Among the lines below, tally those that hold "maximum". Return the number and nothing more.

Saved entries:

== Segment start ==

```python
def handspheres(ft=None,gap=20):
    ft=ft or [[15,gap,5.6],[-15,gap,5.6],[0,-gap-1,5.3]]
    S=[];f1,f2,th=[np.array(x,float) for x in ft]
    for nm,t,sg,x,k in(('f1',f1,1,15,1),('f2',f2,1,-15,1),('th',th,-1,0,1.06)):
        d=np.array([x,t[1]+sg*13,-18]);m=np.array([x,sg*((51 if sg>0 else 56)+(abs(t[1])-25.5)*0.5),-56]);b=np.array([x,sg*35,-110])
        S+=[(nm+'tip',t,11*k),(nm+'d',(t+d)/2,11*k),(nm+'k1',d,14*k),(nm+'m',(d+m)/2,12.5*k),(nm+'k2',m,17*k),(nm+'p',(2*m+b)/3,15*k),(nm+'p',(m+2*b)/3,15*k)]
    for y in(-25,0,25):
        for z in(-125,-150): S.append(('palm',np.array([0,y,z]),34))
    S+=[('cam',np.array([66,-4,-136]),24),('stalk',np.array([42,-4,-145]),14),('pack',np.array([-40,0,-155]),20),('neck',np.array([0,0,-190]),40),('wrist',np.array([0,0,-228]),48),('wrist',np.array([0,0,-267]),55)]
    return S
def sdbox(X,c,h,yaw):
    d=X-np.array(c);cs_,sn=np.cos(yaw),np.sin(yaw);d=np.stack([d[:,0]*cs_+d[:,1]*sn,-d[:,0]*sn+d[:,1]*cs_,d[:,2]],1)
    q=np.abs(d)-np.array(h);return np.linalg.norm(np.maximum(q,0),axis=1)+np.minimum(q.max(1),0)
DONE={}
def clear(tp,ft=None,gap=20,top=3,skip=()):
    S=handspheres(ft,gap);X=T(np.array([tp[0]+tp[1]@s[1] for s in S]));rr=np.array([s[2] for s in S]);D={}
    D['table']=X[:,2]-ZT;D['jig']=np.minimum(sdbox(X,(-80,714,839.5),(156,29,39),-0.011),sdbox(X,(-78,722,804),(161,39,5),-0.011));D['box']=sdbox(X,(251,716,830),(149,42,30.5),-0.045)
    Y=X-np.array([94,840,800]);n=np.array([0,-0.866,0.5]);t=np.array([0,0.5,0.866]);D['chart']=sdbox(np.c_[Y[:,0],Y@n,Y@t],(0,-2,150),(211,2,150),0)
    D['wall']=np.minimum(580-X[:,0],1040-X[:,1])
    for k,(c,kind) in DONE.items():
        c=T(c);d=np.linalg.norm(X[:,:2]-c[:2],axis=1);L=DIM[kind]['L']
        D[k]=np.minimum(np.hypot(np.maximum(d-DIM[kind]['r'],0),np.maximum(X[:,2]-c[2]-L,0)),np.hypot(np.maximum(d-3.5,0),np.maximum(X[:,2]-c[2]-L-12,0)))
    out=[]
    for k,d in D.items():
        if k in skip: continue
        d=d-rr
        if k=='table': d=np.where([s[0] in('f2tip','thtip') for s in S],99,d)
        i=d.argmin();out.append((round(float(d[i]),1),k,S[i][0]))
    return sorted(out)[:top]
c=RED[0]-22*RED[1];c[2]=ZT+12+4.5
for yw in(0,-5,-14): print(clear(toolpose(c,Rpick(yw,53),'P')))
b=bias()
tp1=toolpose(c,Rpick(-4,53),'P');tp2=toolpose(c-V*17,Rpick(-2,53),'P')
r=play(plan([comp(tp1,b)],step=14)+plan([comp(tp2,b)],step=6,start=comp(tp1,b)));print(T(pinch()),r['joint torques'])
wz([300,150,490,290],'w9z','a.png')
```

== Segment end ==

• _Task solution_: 2